If approved, vepdegestrant could provide a valuable new treatment option for patients with ER+/HER2- breast cancer who have progressed after receiving endocrine therapy.
The FDA has granted a fast track designation to vepdegestrant as a monotherapy for the treatment of adult patients with ER+/HER2- locally advanced or metastatic breast cancer that received prior treatment with endocrine-based therapy.1
Vepdegestrant is a novel oral PROteolysis Targeting Chimera (PROTAC) ER degrader that was designed to specifically target and degrade the ER protein for patients with ER+/HER2- breast cancer.
The ongoing phase 3 VERITAC-2 clinical trial is evaluating vepdegestrant as a monotherapy or fulvestrant in the second-line setting for this patient population. Additional trials are and will plan to monitor vepdegestrant to further assess its safety and antitumor activity among patients with ER+/HER2- locally advanced or metastatic breast cancer previously treated with endocrine-based therapy.
“The receipt of fast track designation reinforces the potential of vepdegestrant to provide an important new therapeutic option for people with ER+/HER2- breast cancer whose disease has progressed,” said Roger Dansey, MD, chief development officer, oncology, Pfizer, in a press release. “We are proud to continue our legacy of developing innovative treatment options for people impacted by metastatic breast cancer and look forward to working with the FDA as we advance our development program for vepdegestrant.
Jointly developed by Arvinas and Pfizer, vepdegestrant, the investigational, orally bioavailable PROTAC® protein degrader, has shown promise in preclinical studies by demonstrating up to 97% ER degradation in tumor cells. In multiple ER-driven xenograft models, the agent produced robust tumor shrinkage when given to patients as a single agent. Vepdegestrant also increased antitumor activity as a single agent and when given in combination with a CDK4/6 inhibitor vs fulvestrant.

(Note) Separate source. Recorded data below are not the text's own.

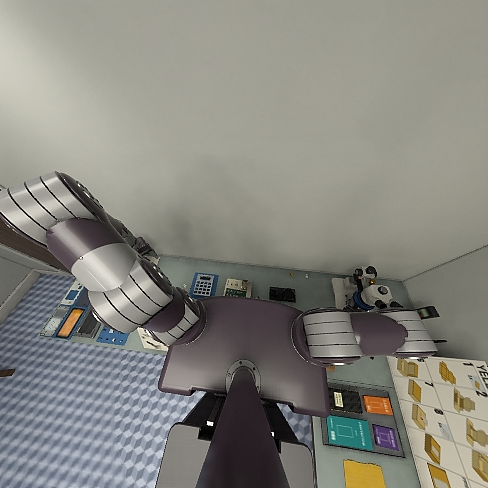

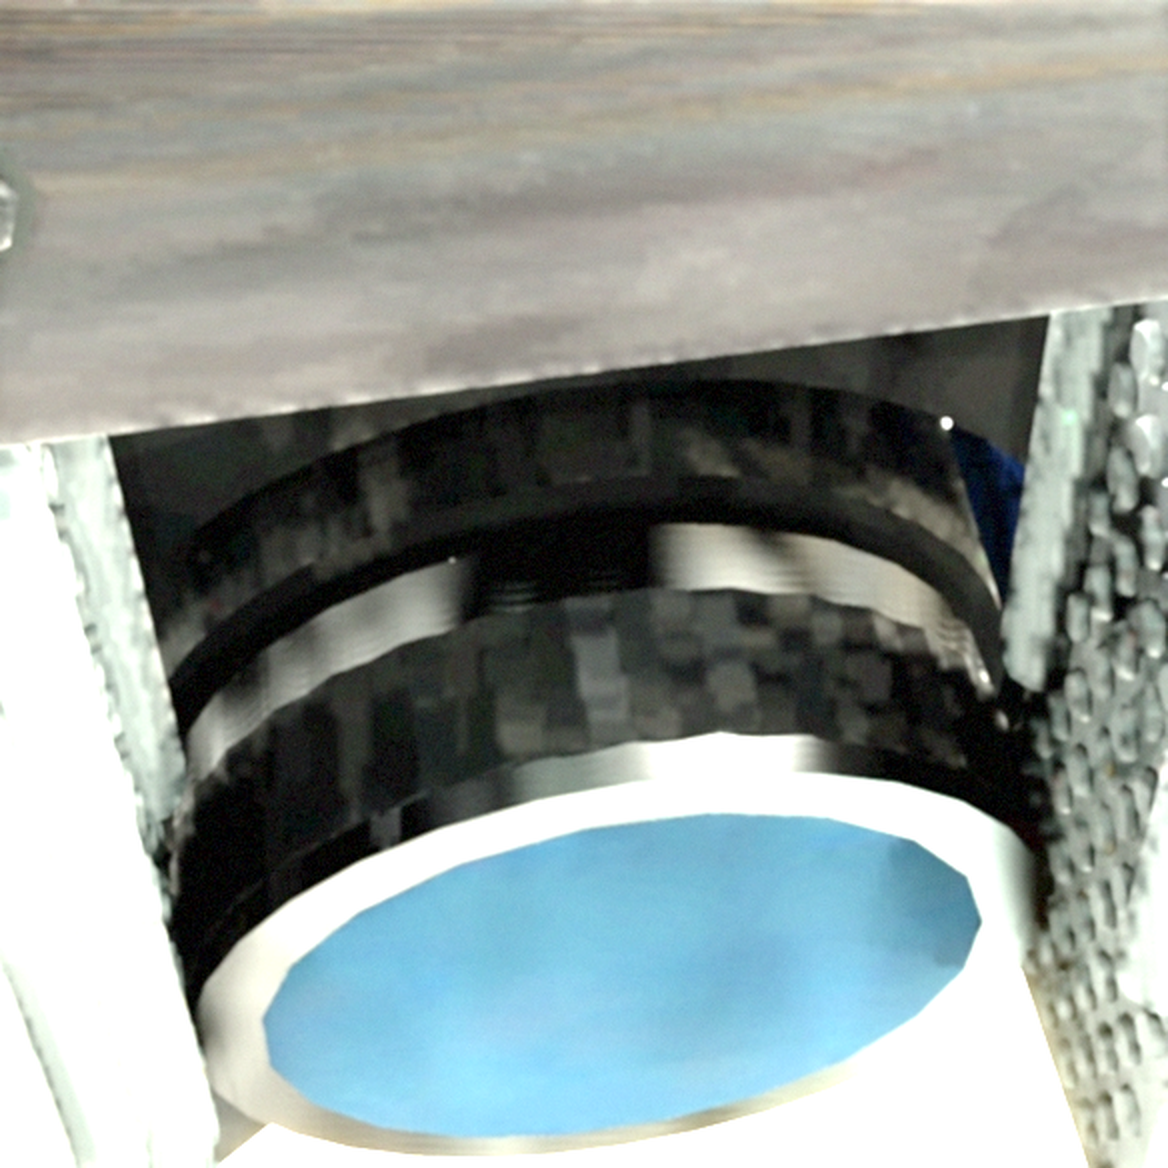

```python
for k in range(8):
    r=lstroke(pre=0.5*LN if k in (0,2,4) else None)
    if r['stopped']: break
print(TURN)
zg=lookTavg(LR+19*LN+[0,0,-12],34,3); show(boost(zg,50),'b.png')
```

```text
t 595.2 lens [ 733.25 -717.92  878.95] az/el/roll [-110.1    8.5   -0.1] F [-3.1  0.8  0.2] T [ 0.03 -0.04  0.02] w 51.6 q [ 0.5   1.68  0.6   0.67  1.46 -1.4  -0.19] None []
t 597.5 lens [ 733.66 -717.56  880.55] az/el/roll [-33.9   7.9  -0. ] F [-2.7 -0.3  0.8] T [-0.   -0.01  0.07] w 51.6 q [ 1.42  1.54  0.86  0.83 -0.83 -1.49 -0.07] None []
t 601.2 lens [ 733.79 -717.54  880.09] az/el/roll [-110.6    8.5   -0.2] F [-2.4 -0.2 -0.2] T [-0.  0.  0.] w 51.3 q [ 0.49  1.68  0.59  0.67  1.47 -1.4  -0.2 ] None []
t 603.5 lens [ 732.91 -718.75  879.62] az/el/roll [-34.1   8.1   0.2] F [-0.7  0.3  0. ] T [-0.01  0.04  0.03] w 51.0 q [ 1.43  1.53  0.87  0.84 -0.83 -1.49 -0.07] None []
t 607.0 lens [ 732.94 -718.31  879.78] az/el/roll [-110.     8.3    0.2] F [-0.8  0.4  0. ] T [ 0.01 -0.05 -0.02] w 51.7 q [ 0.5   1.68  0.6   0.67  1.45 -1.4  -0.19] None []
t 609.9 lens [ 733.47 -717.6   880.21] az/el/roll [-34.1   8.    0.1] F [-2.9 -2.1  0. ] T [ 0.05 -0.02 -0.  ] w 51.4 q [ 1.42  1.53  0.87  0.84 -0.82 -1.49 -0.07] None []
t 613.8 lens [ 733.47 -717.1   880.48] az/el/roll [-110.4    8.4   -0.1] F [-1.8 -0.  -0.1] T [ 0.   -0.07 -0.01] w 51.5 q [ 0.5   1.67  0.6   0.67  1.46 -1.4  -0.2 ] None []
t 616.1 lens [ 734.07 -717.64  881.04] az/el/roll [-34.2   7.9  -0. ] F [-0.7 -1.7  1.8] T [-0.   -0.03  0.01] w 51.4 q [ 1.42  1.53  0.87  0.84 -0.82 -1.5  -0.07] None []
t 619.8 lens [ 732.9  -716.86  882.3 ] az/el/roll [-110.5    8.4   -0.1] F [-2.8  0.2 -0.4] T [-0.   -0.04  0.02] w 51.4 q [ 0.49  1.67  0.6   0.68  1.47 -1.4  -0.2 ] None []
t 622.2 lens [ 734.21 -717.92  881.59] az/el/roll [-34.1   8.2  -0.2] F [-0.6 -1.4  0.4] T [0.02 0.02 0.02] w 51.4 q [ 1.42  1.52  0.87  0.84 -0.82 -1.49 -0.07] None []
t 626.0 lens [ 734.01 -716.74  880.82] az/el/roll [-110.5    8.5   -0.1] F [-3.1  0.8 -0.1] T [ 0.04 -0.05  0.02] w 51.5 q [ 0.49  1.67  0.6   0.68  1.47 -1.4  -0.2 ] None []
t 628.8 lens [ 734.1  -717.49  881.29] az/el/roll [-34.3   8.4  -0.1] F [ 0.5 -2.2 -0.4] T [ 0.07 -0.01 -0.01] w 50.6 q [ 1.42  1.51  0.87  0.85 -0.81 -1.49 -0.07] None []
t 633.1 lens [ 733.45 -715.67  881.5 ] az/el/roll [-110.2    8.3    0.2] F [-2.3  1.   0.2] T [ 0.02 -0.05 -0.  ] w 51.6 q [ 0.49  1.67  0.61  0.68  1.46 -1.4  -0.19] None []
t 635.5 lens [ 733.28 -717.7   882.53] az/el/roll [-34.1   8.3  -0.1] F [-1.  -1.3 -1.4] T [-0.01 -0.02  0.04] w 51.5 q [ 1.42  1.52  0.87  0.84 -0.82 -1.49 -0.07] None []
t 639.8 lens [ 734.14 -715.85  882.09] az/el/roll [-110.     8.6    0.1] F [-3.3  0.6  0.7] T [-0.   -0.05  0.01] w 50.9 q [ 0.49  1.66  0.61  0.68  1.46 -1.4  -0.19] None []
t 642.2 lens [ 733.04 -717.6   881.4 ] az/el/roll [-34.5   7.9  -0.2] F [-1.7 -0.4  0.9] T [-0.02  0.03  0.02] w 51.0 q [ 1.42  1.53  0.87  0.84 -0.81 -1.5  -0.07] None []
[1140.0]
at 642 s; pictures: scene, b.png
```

Vepdegestrant as a monotherapy is being evaluated in the second-line setting in the ongoing phase 3 VERITAC-2 trial. In combination with palbociclib, vepdegestrant is also being studied in the first-line setting in the lead-in cohort of the phase 3 VERITAC-3 clinical trial. Vepdegestrant is being combined with abemaciclib, ribociclib, samuraciclib, everolimus, and with an investigational novel CDK4 inhibitor developed by Pfizer, PF-07220060, in other studies.
The phase 3, randomized, open-label, multicenter VERITAC-2 trial is evaluating vepdegestrant vs fulvestrant in patients with advanced breast cancer.2 Patients enrolled in the trial will be treated with vepdegestrant orally, once daily on a 28-day continuous dosing schedule or fulvestrant intramuscularly on days 1 and 15 of cycle 1, followed by day 1 of each cycle in a 28-day cycle.
Enrollment in the study is open to adult patients with loco-regional recurrent or metastatic breast disease not amenable to surgical resection or radiation therapy who have a confirmed diagnosis of ER+/HER2- breast cancer. For locoregional recurrent or metastatic disease, prior therapies must include 1 line of CDK4/6 inhibitor therapy in combination with endocrine therapy with only 1 line of CDK4/6 inhibitor allowed in any setting and ≤ 1 endocrine therapy in addition to CDK4/6 inhibitor with endocrine therapy.The most recent length of endocrine treatment must have been given for ≥6 months prior to disease progression.
Further, patients must have radiological progression during or after the last line of therapy, have measurable disease evaluable per RECIST v.1.1 or non-measurable bone-only disease, an ECOG performance status 0 to 1, and be willing to provide blood and tumor tissue.
The primary end point of the study is progression-free survival with secondary end points of overall survival, objective response rate, clinical benefit rate, number of patients with treatment-emergent adverse events (AEs), serious AEs, electrocardiogram and laboratory abnormalities, QT interval, pharmacokinetics, health state utility and health status, disease-related quality-of-life (QOL), treatment-related QOL, clinical pain and its impact on functioning, and circulating DNA.
"We are focused on the persisting unmet needs of people with ER+/HER2- breast cancer and doing all that we can to expedite the development of vepdegestrant as a novel, oral ER-targeted potential therapy for this patient community,” said John Houston, PhD, Arvinas chairperson, chief executive officer, and president, in a press release.1 “We are pleased the FDA has granted fast track designation for vepdegestrant, and we continue to believe this investigational drug has the potential to harness the body’s own natural protein disposal system to selectively and efficiently degrade and remove disease-causing proteins."